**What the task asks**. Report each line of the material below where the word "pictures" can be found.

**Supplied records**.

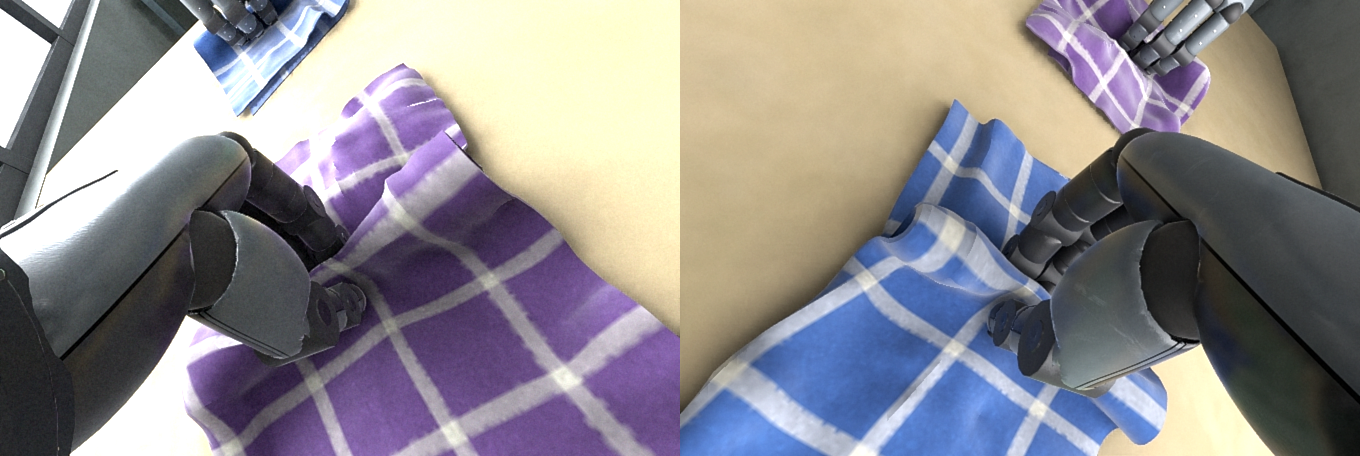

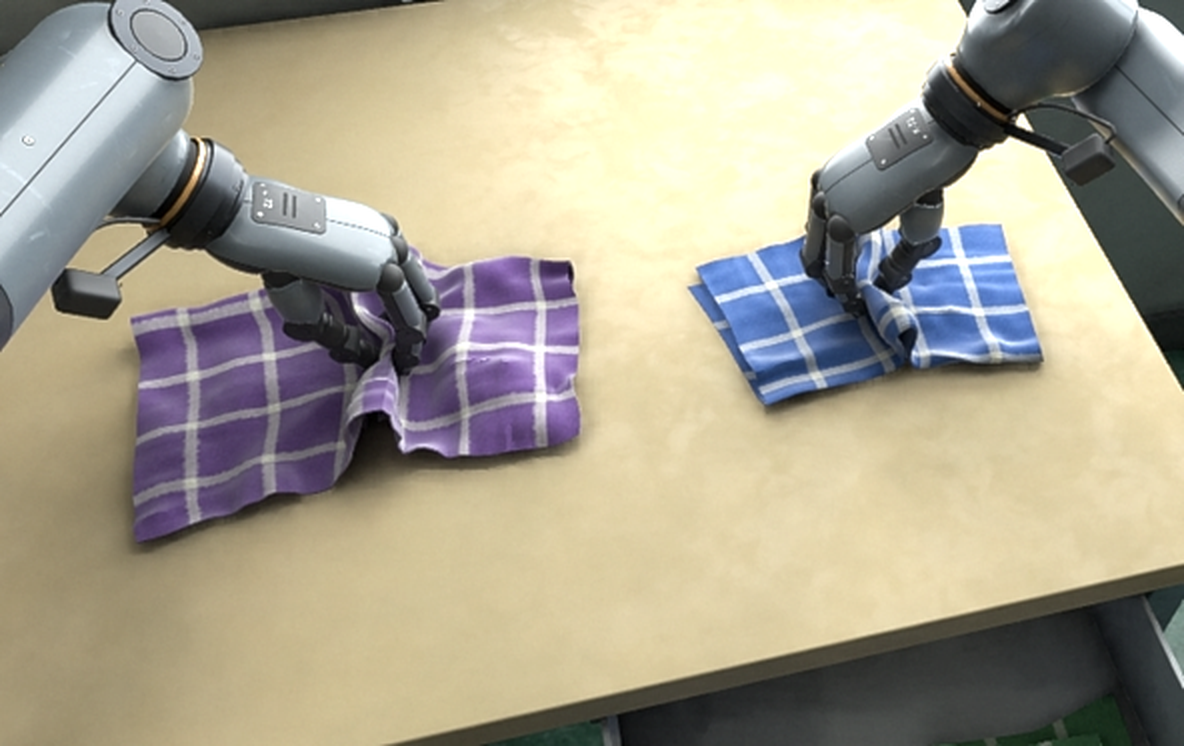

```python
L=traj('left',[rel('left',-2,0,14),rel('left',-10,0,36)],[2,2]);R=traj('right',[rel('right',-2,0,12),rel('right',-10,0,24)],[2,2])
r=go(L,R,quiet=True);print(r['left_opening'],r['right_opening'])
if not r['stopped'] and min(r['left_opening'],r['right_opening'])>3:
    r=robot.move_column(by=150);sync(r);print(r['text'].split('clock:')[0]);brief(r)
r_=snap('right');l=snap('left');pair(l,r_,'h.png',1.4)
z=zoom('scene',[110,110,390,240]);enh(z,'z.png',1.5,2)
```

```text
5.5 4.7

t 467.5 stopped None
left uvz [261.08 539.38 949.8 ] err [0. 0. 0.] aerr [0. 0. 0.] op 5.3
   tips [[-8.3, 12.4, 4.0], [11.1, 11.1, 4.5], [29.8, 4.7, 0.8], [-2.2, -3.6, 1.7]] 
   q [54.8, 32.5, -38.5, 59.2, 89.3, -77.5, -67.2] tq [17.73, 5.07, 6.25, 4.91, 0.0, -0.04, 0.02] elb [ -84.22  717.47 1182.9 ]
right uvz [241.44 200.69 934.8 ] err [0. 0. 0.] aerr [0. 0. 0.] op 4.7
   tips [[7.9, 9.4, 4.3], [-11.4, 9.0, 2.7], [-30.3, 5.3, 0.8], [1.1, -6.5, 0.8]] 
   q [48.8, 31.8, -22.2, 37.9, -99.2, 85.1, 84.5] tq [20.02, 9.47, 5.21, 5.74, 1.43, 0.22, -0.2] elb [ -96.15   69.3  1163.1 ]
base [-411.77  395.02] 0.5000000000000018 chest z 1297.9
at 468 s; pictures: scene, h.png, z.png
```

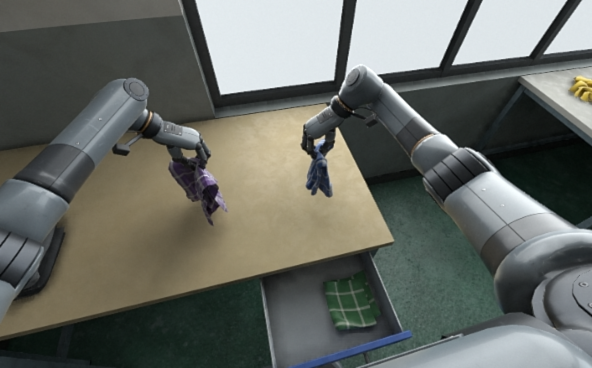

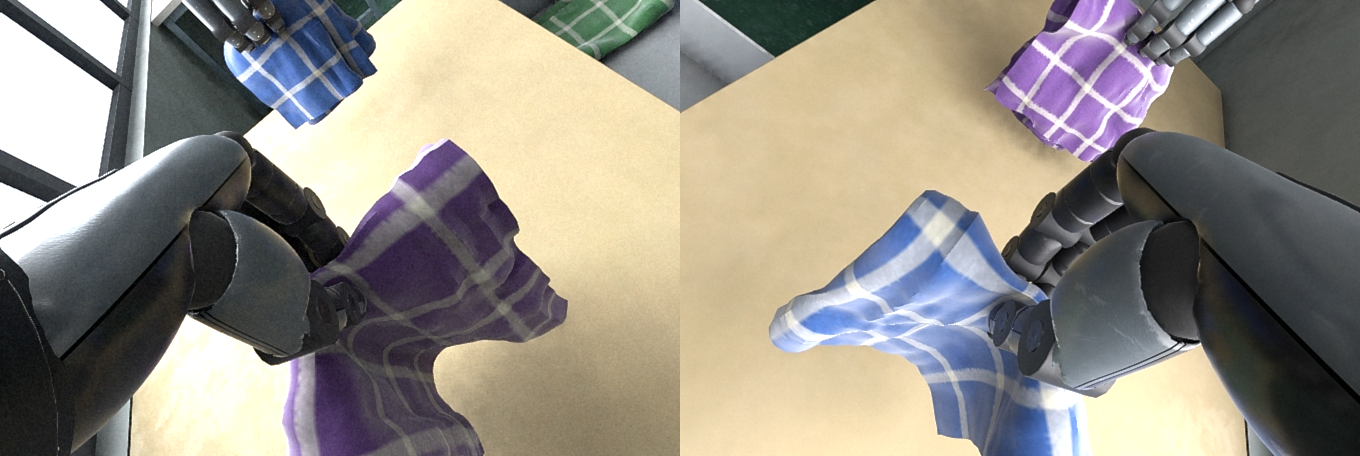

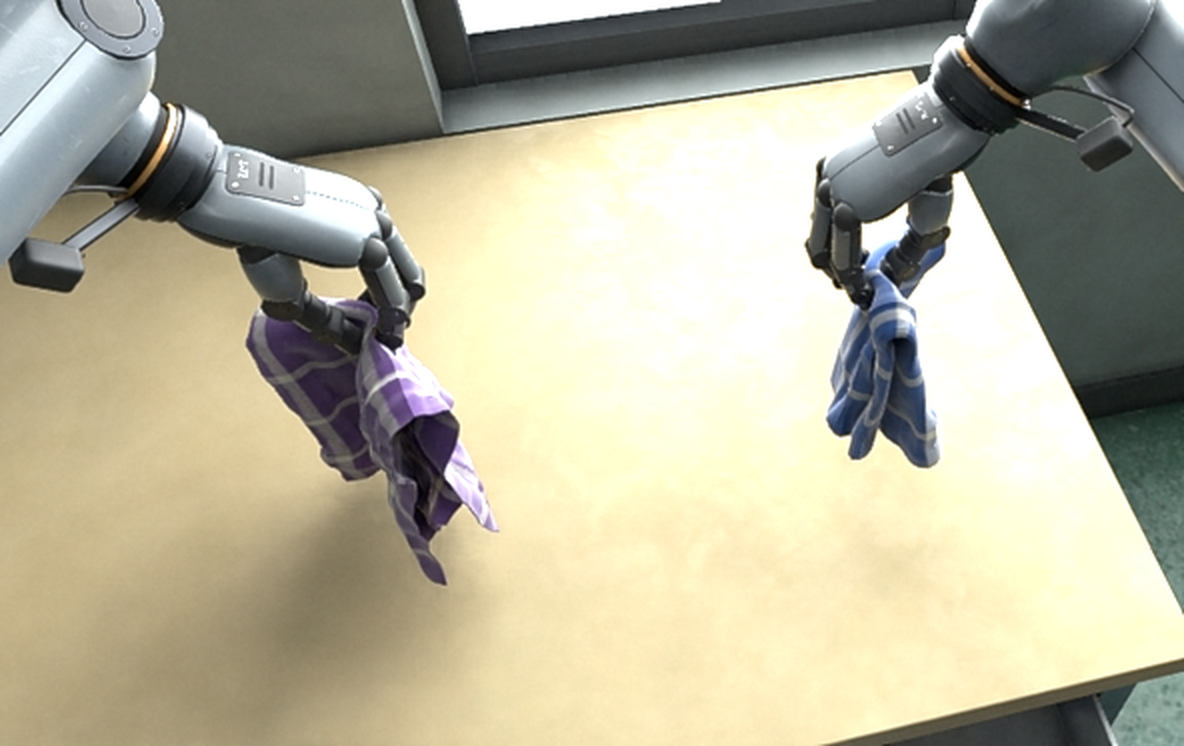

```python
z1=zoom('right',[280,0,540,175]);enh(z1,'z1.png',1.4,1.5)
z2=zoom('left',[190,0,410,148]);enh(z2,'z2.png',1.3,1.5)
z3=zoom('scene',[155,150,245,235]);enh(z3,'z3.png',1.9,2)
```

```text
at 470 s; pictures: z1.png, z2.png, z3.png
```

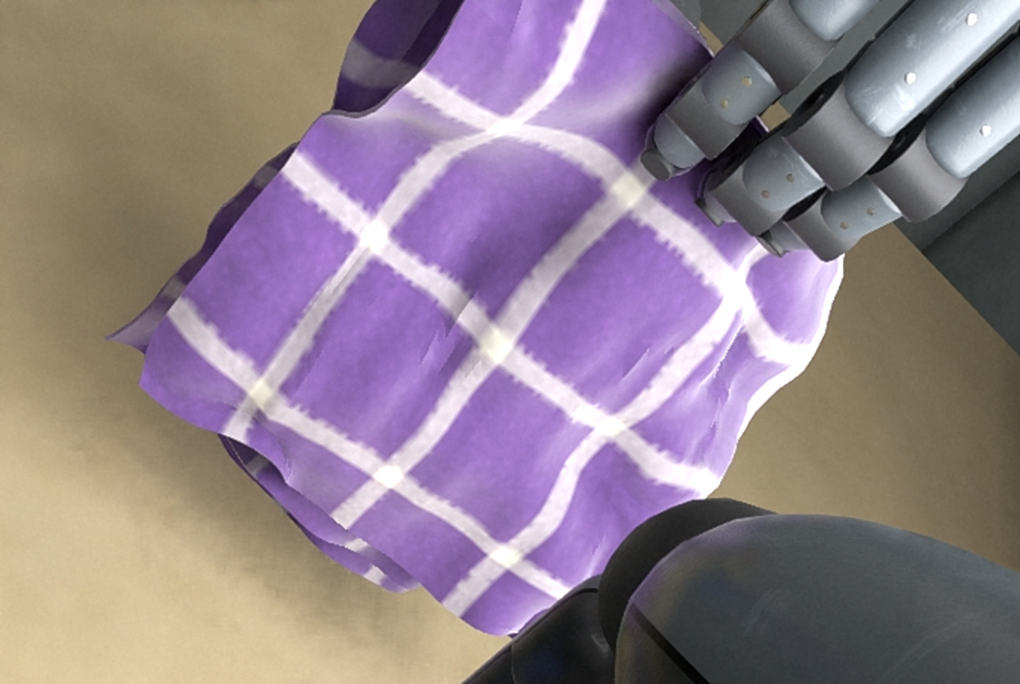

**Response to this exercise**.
at 468 s; pictures: scene, h.png, z.png
at 470 s; pictures: z1.png, z2.png, z3.png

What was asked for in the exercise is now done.